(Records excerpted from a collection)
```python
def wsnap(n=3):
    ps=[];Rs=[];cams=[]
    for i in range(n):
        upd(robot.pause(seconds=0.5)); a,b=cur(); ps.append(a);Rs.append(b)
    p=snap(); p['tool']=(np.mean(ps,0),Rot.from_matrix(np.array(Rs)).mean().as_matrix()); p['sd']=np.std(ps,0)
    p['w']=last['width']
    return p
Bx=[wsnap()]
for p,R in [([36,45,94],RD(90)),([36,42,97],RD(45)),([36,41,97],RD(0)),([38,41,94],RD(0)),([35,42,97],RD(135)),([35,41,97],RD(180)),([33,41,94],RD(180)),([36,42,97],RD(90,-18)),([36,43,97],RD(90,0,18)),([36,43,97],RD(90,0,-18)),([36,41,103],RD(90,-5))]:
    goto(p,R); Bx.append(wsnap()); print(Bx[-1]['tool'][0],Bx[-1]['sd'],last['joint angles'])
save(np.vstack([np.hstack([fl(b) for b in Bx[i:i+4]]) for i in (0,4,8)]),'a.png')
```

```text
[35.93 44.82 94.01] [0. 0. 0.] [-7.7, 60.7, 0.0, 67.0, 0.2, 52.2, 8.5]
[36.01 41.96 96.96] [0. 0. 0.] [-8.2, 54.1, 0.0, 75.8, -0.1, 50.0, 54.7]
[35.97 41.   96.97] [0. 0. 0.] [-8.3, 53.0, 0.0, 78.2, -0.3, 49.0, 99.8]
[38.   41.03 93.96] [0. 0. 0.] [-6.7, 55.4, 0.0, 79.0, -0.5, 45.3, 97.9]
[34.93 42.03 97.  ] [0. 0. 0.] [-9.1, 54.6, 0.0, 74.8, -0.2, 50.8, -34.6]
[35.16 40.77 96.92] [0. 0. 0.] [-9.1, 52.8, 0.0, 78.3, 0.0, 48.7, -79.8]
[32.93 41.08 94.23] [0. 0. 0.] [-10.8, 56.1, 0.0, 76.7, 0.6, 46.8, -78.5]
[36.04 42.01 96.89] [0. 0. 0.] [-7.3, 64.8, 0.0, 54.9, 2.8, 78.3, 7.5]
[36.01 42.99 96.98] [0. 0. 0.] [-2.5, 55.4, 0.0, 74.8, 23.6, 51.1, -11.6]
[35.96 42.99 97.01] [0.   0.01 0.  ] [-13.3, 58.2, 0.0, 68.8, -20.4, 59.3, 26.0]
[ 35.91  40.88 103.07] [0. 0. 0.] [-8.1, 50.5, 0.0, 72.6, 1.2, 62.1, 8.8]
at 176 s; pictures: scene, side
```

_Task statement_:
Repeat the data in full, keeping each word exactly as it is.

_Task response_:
```python
def wsnap(n=3):
    ps=[];Rs=[];cams=[]
    for i in range(n):
        upd(robot.pause(seconds=0.5)); a,b=cur(); ps.append(a);Rs.append(b)
    p=snap(); p['tool']=(np.mean(ps,0),Rot.from_matrix(np.array(Rs)).mean().as_matrix()); p['sd']=np.std(ps,0)
    p['w']=last['width']
    return p
Bx=[wsnap()]
for p,R in [([36,45,94],RD(90)),([36,42,97],RD(45)),([36,41,97],RD(0)),([38,41,94],RD(0)),([35,42,97],RD(135)),([35,41,97],RD(180)),([33,41,94],RD(180)),([36,42,97],RD(90,-18)),([36,43,97],RD(90,0,18)),([36,43,97],RD(90,0,-18)),([36,41,103],RD(90,-5))]:
    goto(p,R); Bx.append(wsnap()); print(Bx[-1]['tool'][0],Bx[-1]['sd'],last['joint angles'])
save(np.vstack([np.hstack([fl(b) for b in Bx[i:i+4]]) for i in (0,4,8)]),'a.png')
```

```text
[35.93 44.82 94.01] [0. 0. 0.] [-7.7, 60.7, 0.0, 67.0, 0.2, 52.2, 8.5]
[36.01 41.96 96.96] [0. 0. 0.] [-8.2, 54.1, 0.0, 75.8, -0.1, 50.0, 54.7]
[35.97 41.   96.97] [0. 0. 0.] [-8.3, 53.0, 0.0, 78.2, -0.3, 49.0, 99.8]
[38.   41.03 93.96] [0. 0. 0.] [-6.7, 55.4, 0.0, 79.0, -0.5, 45.3, 97.9]
[34.93 42.03 97.  ] [0. 0. 0.] [-9.1, 54.6, 0.0, 74.8, -0.2, 50.8, -34.6]
[35.16 40.77 96.92] [0. 0. 0.] [-9.1, 52.8, 0.0, 78.3, 0.0, 48.7, -79.8]
[32.93 41.08 94.23] [0. 0. 0.] [-10.8, 56.1, 0.0, 76.7, 0.6, 46.8, -78.5]
[36.04 42.01 96.89] [0. 0. 0.] [-7.3, 64.8, 0.0, 54.9, 2.8, 78.3, 7.5]
[36.01 42.99 96.98] [0. 0. 0.] [-2.5, 55.4, 0.0, 74.8, 23.6, 51.1, -11.6]
[35.96 42.99 97.01] [0.   0.01 0.  ] [-13.3, 58.2, 0.0, 68.8, -20.4, 59.3, 26.0]
[ 35.91  40.88 103.07] [0. 0. 0.] [-8.1, 50.5, 0.0, 72.6, 1.2, 62.1, 8.8]
at 176 s; pictures: scene, side
```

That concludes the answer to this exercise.